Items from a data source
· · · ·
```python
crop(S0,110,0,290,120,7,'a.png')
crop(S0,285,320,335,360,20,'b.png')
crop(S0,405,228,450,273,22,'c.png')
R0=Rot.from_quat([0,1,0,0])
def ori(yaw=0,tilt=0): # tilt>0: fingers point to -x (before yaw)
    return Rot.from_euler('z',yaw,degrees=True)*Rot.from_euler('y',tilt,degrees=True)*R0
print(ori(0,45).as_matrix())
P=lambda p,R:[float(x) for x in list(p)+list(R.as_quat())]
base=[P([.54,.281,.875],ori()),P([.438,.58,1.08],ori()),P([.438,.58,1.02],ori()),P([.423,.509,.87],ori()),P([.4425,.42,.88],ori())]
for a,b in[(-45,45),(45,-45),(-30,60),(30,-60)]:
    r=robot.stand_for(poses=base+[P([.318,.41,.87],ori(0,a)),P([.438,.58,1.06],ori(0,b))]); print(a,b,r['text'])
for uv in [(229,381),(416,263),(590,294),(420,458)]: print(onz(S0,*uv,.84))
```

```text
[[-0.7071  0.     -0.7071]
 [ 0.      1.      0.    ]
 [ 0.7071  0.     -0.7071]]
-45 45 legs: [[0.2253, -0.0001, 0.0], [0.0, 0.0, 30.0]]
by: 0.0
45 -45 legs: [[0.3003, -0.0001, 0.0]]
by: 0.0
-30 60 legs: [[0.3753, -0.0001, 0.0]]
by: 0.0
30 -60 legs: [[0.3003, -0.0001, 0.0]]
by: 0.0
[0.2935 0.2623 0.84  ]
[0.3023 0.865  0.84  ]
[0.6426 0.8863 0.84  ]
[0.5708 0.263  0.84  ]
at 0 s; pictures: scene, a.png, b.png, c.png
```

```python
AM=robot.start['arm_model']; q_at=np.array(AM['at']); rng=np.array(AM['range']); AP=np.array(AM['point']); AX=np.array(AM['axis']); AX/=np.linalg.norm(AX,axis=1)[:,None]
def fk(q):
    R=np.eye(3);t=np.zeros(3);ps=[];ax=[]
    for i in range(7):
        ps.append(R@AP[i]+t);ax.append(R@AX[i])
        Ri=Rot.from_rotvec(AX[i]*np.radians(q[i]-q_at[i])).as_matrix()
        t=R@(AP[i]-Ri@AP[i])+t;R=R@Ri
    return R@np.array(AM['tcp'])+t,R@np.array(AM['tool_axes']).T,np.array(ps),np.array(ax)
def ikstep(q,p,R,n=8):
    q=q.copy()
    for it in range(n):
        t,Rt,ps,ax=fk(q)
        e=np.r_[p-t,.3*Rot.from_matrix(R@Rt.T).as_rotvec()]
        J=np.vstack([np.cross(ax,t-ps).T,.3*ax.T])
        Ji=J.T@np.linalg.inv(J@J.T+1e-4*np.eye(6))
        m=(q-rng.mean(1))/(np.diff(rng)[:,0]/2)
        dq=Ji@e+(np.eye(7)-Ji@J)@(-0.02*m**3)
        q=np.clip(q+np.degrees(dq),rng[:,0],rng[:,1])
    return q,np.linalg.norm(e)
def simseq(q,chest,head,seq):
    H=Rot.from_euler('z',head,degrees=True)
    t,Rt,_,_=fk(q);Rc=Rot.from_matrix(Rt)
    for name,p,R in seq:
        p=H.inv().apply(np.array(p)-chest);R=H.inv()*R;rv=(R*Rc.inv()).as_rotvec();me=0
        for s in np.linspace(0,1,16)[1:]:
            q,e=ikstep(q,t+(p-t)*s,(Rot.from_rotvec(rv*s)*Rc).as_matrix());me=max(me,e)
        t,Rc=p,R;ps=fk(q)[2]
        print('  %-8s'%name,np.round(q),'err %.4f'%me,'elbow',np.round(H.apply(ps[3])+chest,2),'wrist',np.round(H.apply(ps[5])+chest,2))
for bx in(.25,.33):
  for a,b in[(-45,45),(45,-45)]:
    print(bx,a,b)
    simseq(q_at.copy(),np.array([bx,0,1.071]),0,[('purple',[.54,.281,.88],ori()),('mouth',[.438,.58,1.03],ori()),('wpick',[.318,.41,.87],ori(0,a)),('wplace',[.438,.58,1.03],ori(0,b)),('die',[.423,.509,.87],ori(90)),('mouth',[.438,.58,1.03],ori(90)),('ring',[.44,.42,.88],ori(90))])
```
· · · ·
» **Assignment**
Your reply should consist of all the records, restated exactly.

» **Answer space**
```python
crop(S0,110,0,290,120,7,'a.png')
crop(S0,285,320,335,360,20,'b.png')
crop(S0,405,228,450,273,22,'c.png')
R0=Rot.from_quat([0,1,0,0])
def ori(yaw=0,tilt=0): # tilt>0: fingers point to -x (before yaw)
    return Rot.from_euler('z',yaw,degrees=True)*Rot.from_euler('y',tilt,degrees=True)*R0
print(ori(0,45).as_matrix())
P=lambda p,R:[float(x) for x in list(p)+list(R.as_quat())]
base=[P([.54,.281,.875],ori()),P([.438,.58,1.08],ori()),P([.438,.58,1.02],ori()),P([.423,.509,.87],ori()),P([.4425,.42,.88],ori())]
for a,b in[(-45,45),(45,-45),(-30,60),(30,-60)]:
    r=robot.stand_for(poses=base+[P([.318,.41,.87],ori(0,a)),P([.438,.58,1.06],ori(0,b))]); print(a,b,r['text'])
for uv in [(229,381),(416,263),(590,294),(420,458)]: print(onz(S0,*uv,.84))
```

```text
[[-0.7071  0.     -0.7071]
 [ 0.      1.      0.    ]
 [ 0.7071  0.     -0.7071]]
-45 45 legs: [[0.2253, -0.0001, 0.0], [0.0, 0.0, 30.0]]
by: 0.0
45 -45 legs: [[0.3003, -0.0001, 0.0]]
by: 0.0
-30 60 legs: [[0.3753, -0.0001, 0.0]]
by: 0.0
30 -60 legs: [[0.3003, -0.0001, 0.0]]
by: 0.0
[0.2935 0.2623 0.84  ]
[0.3023 0.865  0.84  ]
[0.6426 0.8863 0.84  ]
[0.5708 0.263  0.84  ]
at 0 s; pictures: scene, a.png, b.png, c.png
```

```python
AM=robot.start['arm_model']; q_at=np.array(AM['at']); rng=np.array(AM['range']); AP=np.array(AM['point']); AX=np.array(AM['axis']); AX/=np.linalg.norm(AX,axis=1)[:,None]
def fk(q):
    R=np.eye(3);t=np.zeros(3);ps=[];ax=[]
    for i in range(7):
        ps.append(R@AP[i]+t);ax.append(R@AX[i])
        Ri=Rot.from_rotvec(AX[i]*np.radians(q[i]-q_at[i])).as_matrix()
        t=R@(AP[i]-Ri@AP[i])+t;R=R@Ri
    return R@np.array(AM['tcp'])+t,R@np.array(AM['tool_axes']).T,np.array(ps),np.array(ax)
def ikstep(q,p,R,n=8):
    q=q.copy()
    for it in range(n):
        t,Rt,ps,ax=fk(q)
        e=np.r_[p-t,.3*Rot.from_matrix(R@Rt.T).as_rotvec()]
        J=np.vstack([np.cross(ax,t-ps).T,.3*ax.T])
        Ji=J.T@np.linalg.inv(J@J.T+1e-4*np.eye(6))
        m=(q-rng.mean(1))/(np.diff(rng)[:,0]/2)
        dq=Ji@e+(np.eye(7)-Ji@J)@(-0.02*m**3)
        q=np.clip(q+np.degrees(dq),rng[:,0],rng[:,1])
    return q,np.linalg.norm(e)
def simseq(q,chest,head,seq):
    H=Rot.from_euler('z',head,degrees=True)
    t,Rt,_,_=fk(q);Rc=Rot.from_matrix(Rt)
    for name,p,R in seq:
        p=H.inv().apply(np.array(p)-chest);R=H.inv()*R;rv=(R*Rc.inv()).as_rotvec();me=0
        for s in np.linspace(0,1,16)[1:]:
            q,e=ikstep(q,t+(p-t)*s,(Rot.from_rotvec(rv*s)*Rc).as_matrix());me=max(me,e)
        t,Rc=p,R;ps=fk(q)[2]
        print('  %-8s'%name,np.round(q),'err %.4f'%me,'elbow',np.round(H.apply(ps[3])+chest,2),'wrist',np.round(H.apply(ps[5])+chest,2))
for bx in(.25,.33):
  for a,b in[(-45,45),(45,-45)]:
    print(bx,a,b)
    simseq(q_at.copy(),np.array([bx,0,1.071]),0,[('purple',[.54,.281,.88],ori()),('mouth',[.438,.58,1.03],ori()),('wpick',[.318,.41,.87],ori(0,a)),('wplace',[.438,.58,1.03],ori(0,b)),('die',[.423,.509,.87],ori(90)),('mouth',[.438,.58,1.03],ori(90)),('ring',[.44,.42,.88],ori(90))])
```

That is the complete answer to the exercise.